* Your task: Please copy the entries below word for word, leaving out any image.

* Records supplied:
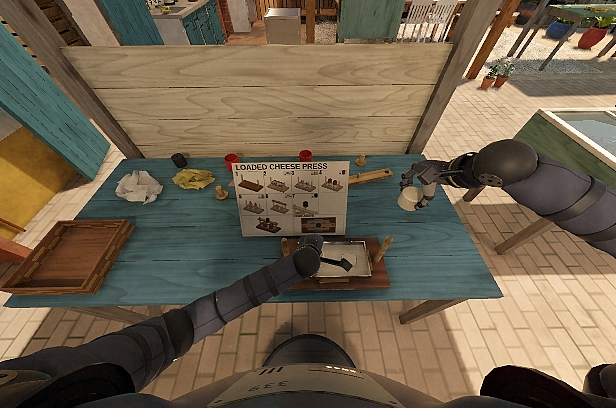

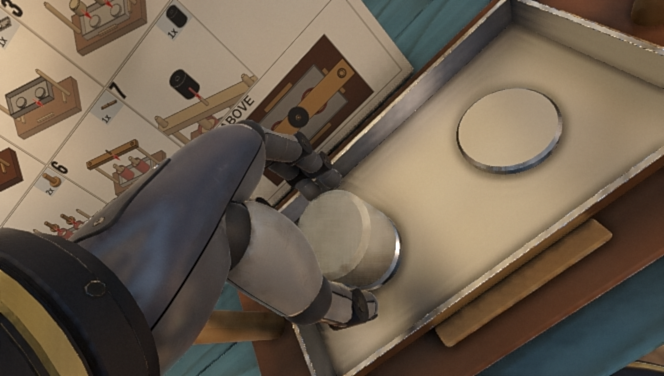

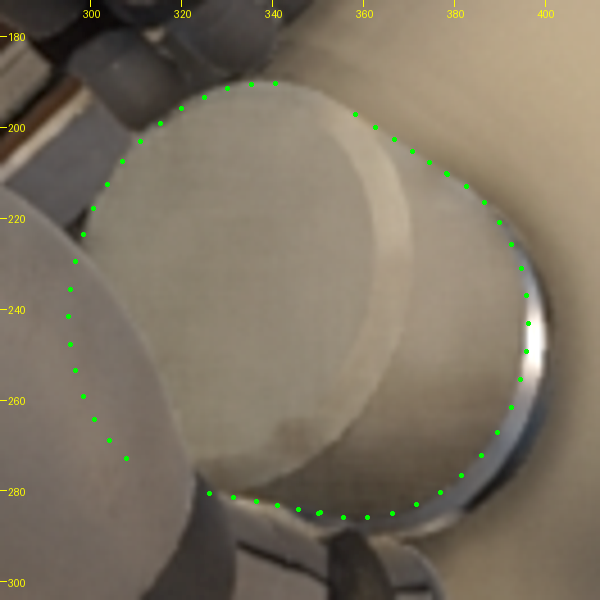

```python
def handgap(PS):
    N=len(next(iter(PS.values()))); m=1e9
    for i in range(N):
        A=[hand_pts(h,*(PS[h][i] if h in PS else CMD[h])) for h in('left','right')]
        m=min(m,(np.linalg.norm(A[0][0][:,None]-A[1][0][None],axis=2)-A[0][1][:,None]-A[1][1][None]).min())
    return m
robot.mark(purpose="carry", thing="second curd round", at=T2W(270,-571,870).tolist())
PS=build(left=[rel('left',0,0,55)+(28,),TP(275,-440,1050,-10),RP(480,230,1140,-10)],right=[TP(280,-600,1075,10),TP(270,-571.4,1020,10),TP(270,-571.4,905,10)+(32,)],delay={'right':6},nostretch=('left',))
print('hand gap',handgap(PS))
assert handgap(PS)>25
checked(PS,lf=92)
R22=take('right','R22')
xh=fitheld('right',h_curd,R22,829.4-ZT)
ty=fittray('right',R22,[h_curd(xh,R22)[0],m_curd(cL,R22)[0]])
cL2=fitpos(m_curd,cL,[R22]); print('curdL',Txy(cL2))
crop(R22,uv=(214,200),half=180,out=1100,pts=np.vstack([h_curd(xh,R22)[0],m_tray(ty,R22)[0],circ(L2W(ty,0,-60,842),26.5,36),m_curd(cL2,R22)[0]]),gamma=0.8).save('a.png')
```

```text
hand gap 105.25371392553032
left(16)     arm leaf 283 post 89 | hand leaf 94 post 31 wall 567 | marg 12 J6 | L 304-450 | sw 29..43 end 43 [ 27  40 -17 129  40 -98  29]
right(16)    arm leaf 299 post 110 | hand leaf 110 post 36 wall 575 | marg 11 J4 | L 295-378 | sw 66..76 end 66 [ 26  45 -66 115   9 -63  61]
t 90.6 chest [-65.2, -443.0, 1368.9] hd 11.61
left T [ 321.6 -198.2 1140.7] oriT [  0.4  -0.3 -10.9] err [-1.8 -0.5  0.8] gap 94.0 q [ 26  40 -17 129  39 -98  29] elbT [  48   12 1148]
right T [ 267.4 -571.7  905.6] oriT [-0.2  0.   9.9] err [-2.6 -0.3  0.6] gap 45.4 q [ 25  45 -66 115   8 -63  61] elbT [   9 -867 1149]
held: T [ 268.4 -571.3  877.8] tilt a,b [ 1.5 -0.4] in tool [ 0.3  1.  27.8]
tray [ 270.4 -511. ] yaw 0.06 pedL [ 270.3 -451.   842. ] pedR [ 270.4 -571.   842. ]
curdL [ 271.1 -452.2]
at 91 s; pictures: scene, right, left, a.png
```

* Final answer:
```python
def handgap(PS):
    N=len(next(iter(PS.values()))); m=1e9
    for i in range(N):
        A=[hand_pts(h,*(PS[h][i] if h in PS else CMD[h])) for h in('left','right')]
        m=min(m,(np.linalg.norm(A[0][0][:,None]-A[1][0][None],axis=2)-A[0][1][:,None]-A[1][1][None]).min())
    return m
robot.mark(purpose="carry", thing="second curd round", at=T2W(270,-571,870).tolist())
PS=build(left=[rel('left',0,0,55)+(28,),TP(275,-440,1050,-10),RP(480,230,1140,-10)],right=[TP(280,-600,1075,10),TP(270,-571.4,1020,10),TP(270,-571.4,905,10)+(32,)],delay={'right':6},nostretch=('left',))
print('hand gap',handgap(PS))
assert handgap(PS)>25
checked(PS,lf=92)
R22=take('right','R22')
xh=fitheld('right',h_curd,R22,829.4-ZT)
ty=fittray('right',R22,[h_curd(xh,R22)[0],m_curd(cL,R22)[0]])
cL2=fitpos(m_curd,cL,[R22]); print('curdL',Txy(cL2))
crop(R22,uv=(214,200),half=180,out=1100,pts=np.vstack([h_curd(xh,R22)[0],m_tray(ty,R22)[0],circ(L2W(ty,0,-60,842),26.5,36),m_curd(cL2,R22)[0]]),gamma=0.8).save('a.png')
```

```text
hand gap 105.25371392553032
left(16)     arm leaf 283 post 89 | hand leaf 94 post 31 wall 567 | marg 12 J6 | L 304-450 | sw 29..43 end 43 [ 27  40 -17 129  40 -98  29]
right(16)    arm leaf 299 post 110 | hand leaf 110 post 36 wall 575 | marg 11 J4 | L 295-378 | sw 66..76 end 66 [ 26  45 -66 115   9 -63  61]
t 90.6 chest [-65.2, -443.0, 1368.9] hd 11.61
left T [ 321.6 -198.2 1140.7] oriT [  0.4  -0.3 -10.9] err [-1.8 -0.5  0.8] gap 94.0 q [ 26  40 -17 129  39 -98  29] elbT [  48   12 1148]
right T [ 267.4 -571.7  905.6] oriT [-0.2  0.   9.9] err [-2.6 -0.3  0.6] gap 45.4 q [ 25  45 -66 115   8 -63  61] elbT [   9 -867 1149]
held: T [ 268.4 -571.3  877.8] tilt a,b [ 1.5 -0.4] in tool [ 0.3  1.  27.8]
tray [ 270.4 -511. ] yaw 0.06 pedL [ 270.3 -451.   842. ] pedR [ 270.4 -571.   842. ]
curdL [ 271.1 -452.2]
at 91 s; pictures: scene, right, left, a.png
```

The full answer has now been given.